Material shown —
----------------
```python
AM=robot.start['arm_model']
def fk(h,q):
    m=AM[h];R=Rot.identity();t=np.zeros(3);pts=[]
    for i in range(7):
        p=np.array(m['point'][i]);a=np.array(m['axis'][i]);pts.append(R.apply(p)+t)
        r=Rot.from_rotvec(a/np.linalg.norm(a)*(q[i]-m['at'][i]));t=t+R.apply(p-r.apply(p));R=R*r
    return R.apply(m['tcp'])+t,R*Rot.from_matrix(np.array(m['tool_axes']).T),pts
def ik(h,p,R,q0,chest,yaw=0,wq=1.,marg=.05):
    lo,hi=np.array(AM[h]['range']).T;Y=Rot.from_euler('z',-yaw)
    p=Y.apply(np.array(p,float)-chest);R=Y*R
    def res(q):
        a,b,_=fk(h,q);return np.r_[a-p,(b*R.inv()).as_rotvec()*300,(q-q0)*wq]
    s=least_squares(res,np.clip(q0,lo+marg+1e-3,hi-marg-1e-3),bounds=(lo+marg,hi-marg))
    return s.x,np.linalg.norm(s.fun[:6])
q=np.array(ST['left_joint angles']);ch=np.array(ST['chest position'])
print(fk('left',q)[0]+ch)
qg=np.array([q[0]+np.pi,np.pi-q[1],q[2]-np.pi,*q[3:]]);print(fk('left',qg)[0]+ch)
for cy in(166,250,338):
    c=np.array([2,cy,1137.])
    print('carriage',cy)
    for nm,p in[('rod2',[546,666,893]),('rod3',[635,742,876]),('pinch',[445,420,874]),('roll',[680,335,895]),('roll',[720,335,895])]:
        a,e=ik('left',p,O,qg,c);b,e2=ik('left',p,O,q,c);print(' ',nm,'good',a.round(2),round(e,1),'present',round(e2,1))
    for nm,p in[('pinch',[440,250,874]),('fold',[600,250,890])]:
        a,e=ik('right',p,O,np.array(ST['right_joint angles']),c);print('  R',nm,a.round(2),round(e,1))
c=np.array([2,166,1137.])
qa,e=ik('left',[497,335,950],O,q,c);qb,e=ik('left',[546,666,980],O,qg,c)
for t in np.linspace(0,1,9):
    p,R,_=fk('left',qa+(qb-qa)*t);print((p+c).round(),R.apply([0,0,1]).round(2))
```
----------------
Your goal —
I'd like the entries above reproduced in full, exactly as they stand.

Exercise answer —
```python
AM=robot.start['arm_model']
def fk(h,q):
    m=AM[h];R=Rot.identity();t=np.zeros(3);pts=[]
    for i in range(7):
        p=np.array(m['point'][i]);a=np.array(m['axis'][i]);pts.append(R.apply(p)+t)
        r=Rot.from_rotvec(a/np.linalg.norm(a)*(q[i]-m['at'][i]));t=t+R.apply(p-r.apply(p));R=R*r
    return R.apply(m['tcp'])+t,R*Rot.from_matrix(np.array(m['tool_axes']).T),pts
def ik(h,p,R,q0,chest,yaw=0,wq=1.,marg=.05):
    lo,hi=np.array(AM[h]['range']).T;Y=Rot.from_euler('z',-yaw)
    p=Y.apply(np.array(p,float)-chest);R=Y*R
    def res(q):
        a,b,_=fk(h,q);return np.r_[a-p,(b*R.inv()).as_rotvec()*300,(q-q0)*wq]
    s=least_squares(res,np.clip(q0,lo+marg+1e-3,hi-marg-1e-3),bounds=(lo+marg,hi-marg))
    return s.x,np.linalg.norm(s.fun[:6])
q=np.array(ST['left_joint angles']);ch=np.array(ST['chest position'])
print(fk('left',q)[0]+ch)
qg=np.array([q[0]+np.pi,np.pi-q[1],q[2]-np.pi,*q[3:]]);print(fk('left',qg)[0]+ch)
for cy in(166,250,338):
    c=np.array([2,cy,1137.])
    print('carriage',cy)
    for nm,p in[('rod2',[546,666,893]),('rod3',[635,742,876]),('pinch',[445,420,874]),('roll',[680,335,895]),('roll',[720,335,895])]:
        a,e=ik('left',p,O,qg,c);b,e2=ik('left',p,O,q,c);print(' ',nm,'good',a.round(2),round(e,1),'present',round(e2,1))
    for nm,p in[('pinch',[440,250,874]),('fold',[600,250,890])]:
        a,e=ik('right',p,O,np.array(ST['right_joint angles']),c);print('  R',nm,a.round(2),round(e,1))
c=np.array([2,166,1137.])
qa,e=ik('left',[497,335,950],O,q,c);qb,e=ik('left',[546,666,980],O,qg,c)
for t in np.linspace(0,1,9):
    p,R,_=fk('left',qa+(qb-qa)*t);print((p+c).round(),R.apply([0,0,1]).round(2))
```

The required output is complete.